En su Sentencia de 14 de septiembre de 2017, la Sala Primera del Tribunal Supremo aclara que la entidad de crédito que cumple con los deberes legales que le impone la Ley 57/1968, de 27 de julio, sobre percibo de cantidades anticipadas en la construcción y venta de viviendas, quedará eximida de la devolución de las cantidades anticipadas entregadas a cuenta.

Conforme a los hechos descrito en la sentencia, el 17 de junio de 2009, la promotora suscribió con una aseguradora un documento denominado “oferta de seguro de caución-afianzamiento colectivo” para garantizar la devolución de las cantidades entregadas a cuenta por los compradores de las viviendas de la promoción que aquélla pretendía ejecutar. La póliza colectiva de afianzamiento se firmó el 5 de agosto de 2009, con fecha de vencimiento el 1 de septiembre de 2012. Dicha póliza establecía que la póliza colectiva carecía de validez frente a los compradores en tanto no se emitiesen las correspondientes pólizas individuales complementarias a favor de los compradores.

El 2 de junio de 2010, el demandante, como comprador, y la promotora, como vendedora, suscribieron un contrato privado de compraventa respecto a una vivienda de la citada promoción, con un plazo previsto de entrega el mes de diciembre de 2012, con posibilidad de prórroga por otros seis meses.

En dicho contrato se pactó un pago inicial, en concepto de reserva, de 6.000 euros, un pago inicial de 17.548 euros a la firma del contrato, 30 pagos mensuales de 677 euros cada uno, y 131.322 euros que debían satisfacerse a la entrega de las llaves o mediante subrogación del adquirente en el préstamo bancario que la promotora había suscrito con una entidad de crédito. Así, se pactaba que “todas las cantidades entregadas a cuenta por los compradores serán avaladas por entidad financiera”, de conformidad a lo dispuesto en la Ley 57/1968.

Si bien tanto el primer como el segundo pago se hicieron en la cuenta que la promotora tenía abierta en la entidad de crédito, no consta que los restantes 30 pagos mensuales tuvieran como destino dicha cuenta de la promotora. No fue hasta el 27 de septiembre de 2010, cuando la entidad de crédito comunicó a la aseguradora la apertura de la citada cuenta a nombre de la promotora, especificándose que estaba “destinada a recibir las cantidades anticipadas por los compradores de las viviendas de la promoción”.

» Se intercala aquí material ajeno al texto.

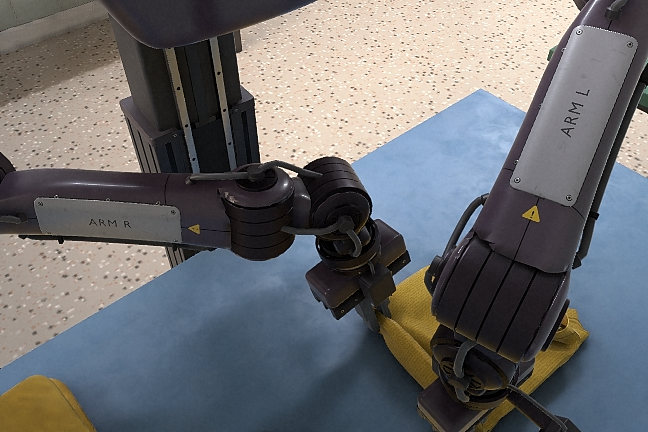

Siendo indiscutido que la obra no se terminó en la fecha pactada, el demandante-comprador reclamó la restitución de las cantidades que había entregado a cuenta, demandando como responsables solidarios a la entidad de crédito (con fundamento en el incumplimiento de su obligación legal de exigir las correspondientes garantías al promotor) y a la promotora (con base en el incumplimiento del plazo de entrega y el deber legal de garantizar la devolución de las cantidades anticipadas).

La Sala Primera del TS comienza recordando que el artículo 1-2ª de la Ley 57/1968 establece una responsabilidad legal específica de las entidades de crédito cuando perciban ingresos de los compradores en una cuenta de un promotor, cuando cumplan con la obligación de abrir una cuenta especial y hubieran concedido la correspondiente garantía sobre las cantidades entregadas a cuenta. En caso de que no cumplieran ambos requisitos, las entidades de crédito respondería frente a los compradores por el total de las cantidades anticipadas e ingresadas en la cuenta o cuentas que el promotor tenga abierta en dicha entidad.

Respecto a las pólizas colectivas de seguro o aval, el TS argumenta que la obligación de la entidad de crédito se cumple con la referida comunicación a la aseguradora siendo irrelevante, para la entidad de crédito, la omisión del deber de emitir certificados individuales a favor de los compradores por parte del promotor.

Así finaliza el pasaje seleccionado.